To continue the story, when I came to Illinois in 1965, I requested for teaching the then EE 350, “Lines, Fields, and Waves,” for which I was well prepared, from the experience of teaching the subject at the University of Washington. I was also determined to write a book on "Transmission Lines."  I began writing my own chapters and in 1968, I sent the material to Prentice Hall.  After reviewing it, they said they were interested in publishing it but wanted me to add some material on fields in the front.  So, I began writing that material, which soon grew and grew to become a book by itself, "Basic Electromagnetics With Applications," published in 1972, using the inductive approach.  The material on transmission lines was still there for a second book, but instead of publishing it, curriculum changes in the department took me in a different direction to write "Elements of Engineering Electromagnetics," published in 1977, for a one-semester course using the deductive approach.
  
In the second edition of "Elements of Engineering Electromagnetics," published in 1987, I added much of the unused material on transmission lines and waveguides, so that "Elements of Engineering Electromagnetics," in its sixth edition now, became the textbook for a second course on "Lines, Fields, and Waves," in addition to being the textbook for the first course on "Introduction to Electromagnetic Fields."   In the years until around 1987, when I became the Associate Head of the department, I taught EE 350 (which later became ECE 350 and still later ECE 450) somewhat regularly, using my notes to support the lectures delivered orally.  See the article, “EM course is gateway to many career paths” in the Spring 2005 issue of ECE Alumni News.  Read also a related article and the sidebar in the November 2004 issue of INGENUITY on the present sixth edition of "Elements of Engineering Electromagnetics."  Note that both articles quote Tony Zuccarino, a student in my EE 350 class in Summer 1983, pictured with me in both publications. In addition, the Alumni News article also quotes John Cioffi, the inventor of DSL technology.
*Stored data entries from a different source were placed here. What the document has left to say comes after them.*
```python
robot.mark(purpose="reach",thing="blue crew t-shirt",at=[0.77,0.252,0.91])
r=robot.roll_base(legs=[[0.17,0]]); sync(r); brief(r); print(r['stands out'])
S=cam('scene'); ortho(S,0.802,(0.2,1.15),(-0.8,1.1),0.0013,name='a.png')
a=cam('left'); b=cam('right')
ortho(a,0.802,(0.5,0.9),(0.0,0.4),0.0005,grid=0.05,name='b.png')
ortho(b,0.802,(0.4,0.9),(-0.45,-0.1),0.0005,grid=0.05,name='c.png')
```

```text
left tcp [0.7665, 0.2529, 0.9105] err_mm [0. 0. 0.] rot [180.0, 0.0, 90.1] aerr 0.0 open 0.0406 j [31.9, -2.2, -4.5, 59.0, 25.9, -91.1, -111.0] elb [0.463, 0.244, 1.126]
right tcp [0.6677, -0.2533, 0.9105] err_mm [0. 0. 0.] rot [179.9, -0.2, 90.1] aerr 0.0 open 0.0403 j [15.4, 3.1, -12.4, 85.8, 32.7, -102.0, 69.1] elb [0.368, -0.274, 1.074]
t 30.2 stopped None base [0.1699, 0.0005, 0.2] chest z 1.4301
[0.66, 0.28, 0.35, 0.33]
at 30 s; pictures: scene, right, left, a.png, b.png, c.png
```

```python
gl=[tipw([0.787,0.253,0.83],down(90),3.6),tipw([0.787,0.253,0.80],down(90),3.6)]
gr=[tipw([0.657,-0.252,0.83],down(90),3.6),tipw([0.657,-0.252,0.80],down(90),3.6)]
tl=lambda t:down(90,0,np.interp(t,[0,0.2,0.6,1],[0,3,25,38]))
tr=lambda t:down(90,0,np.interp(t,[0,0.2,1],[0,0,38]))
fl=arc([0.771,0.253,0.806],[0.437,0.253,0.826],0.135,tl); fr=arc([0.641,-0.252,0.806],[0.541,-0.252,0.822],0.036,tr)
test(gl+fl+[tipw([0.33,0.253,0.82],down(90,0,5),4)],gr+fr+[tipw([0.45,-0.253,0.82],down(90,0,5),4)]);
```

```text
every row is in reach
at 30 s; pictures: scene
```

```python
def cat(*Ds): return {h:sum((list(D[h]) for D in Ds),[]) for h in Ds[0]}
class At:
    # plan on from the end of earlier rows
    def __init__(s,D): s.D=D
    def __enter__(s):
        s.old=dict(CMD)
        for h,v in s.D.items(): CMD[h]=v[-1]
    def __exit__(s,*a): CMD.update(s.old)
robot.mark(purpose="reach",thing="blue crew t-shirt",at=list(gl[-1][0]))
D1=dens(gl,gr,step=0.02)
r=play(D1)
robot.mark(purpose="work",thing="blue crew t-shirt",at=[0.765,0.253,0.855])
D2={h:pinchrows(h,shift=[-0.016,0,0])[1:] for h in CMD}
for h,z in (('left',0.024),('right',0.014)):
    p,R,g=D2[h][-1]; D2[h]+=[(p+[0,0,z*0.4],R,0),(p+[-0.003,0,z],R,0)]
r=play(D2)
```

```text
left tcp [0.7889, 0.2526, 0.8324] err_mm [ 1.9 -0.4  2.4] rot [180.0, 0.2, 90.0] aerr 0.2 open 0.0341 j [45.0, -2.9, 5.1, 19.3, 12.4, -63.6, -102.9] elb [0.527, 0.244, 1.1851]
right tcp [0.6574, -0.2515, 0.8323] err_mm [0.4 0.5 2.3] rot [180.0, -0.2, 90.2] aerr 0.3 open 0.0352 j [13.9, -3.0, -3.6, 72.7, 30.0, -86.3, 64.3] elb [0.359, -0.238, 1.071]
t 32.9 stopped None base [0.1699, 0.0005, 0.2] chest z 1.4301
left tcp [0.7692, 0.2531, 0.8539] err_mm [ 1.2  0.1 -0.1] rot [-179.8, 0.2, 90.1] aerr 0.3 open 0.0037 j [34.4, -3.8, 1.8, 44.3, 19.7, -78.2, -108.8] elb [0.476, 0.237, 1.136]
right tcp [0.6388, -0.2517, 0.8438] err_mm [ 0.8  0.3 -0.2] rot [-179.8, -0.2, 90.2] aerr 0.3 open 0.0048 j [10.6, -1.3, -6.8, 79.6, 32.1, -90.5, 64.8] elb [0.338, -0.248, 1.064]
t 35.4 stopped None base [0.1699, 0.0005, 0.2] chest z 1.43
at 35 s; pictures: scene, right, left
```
As I was preparing this write-up, I contacted Tony Zuccarino for a copy of the handwritten class notes, mentioned by him.  Graciously, he obliged to my request by searching for the notes from among things stored in boxes in his house, locating it and making a copy of it, and sending me the copy.  When he found the notes on December 3, 2008, he exclaimed in his e-mail to me: “FOUND! The only notes I seem to have kept... are those from your EE 350 class summer of 1983!”  I am pleased to make available to you here Tony’s copy of the notes.

Download Tony Zuccarino’s copy of EE 350 class notes from Summer 1983 (PDF, 4.48 MB, 217 pages).    

EE 350 Video Course in 1983 at the University of Illinois

 

In 1983, the College of Engineering began offering an off-campus program, consisting of delivery of courses by videotape.  So, they requested me to videotape EE 350, "Lines, Fields, and Waves," which I accepted.  Forty-three lectures to an empty class, each of 50 minutes duration, were taped using a unique arrangement, consisting of a combination of electronic blackboards and an overhead camera for photographing handwritten cards as slides.  The tapes were used for a few years, after which the program was discontinued by the College.  Based on the materials used for this course, I give below the outline of the course and provide PowerPoint presentations for each of the six chapters, with each section in a given chapter corresponding to one lecture, and the video recordings for the lectures. Note that the copyright for the video recordings is owned by the Board of Trustees of the University of Illinois. They are provided courtesy of the College of Engineering of the University of Illinois at Urbana-Champaign for not-for-profit, academic and teaching purposes only. For other uses, please contact Director of Engineering Online Programs, College of Engineering, University of Illinois at Urbana-Champaign.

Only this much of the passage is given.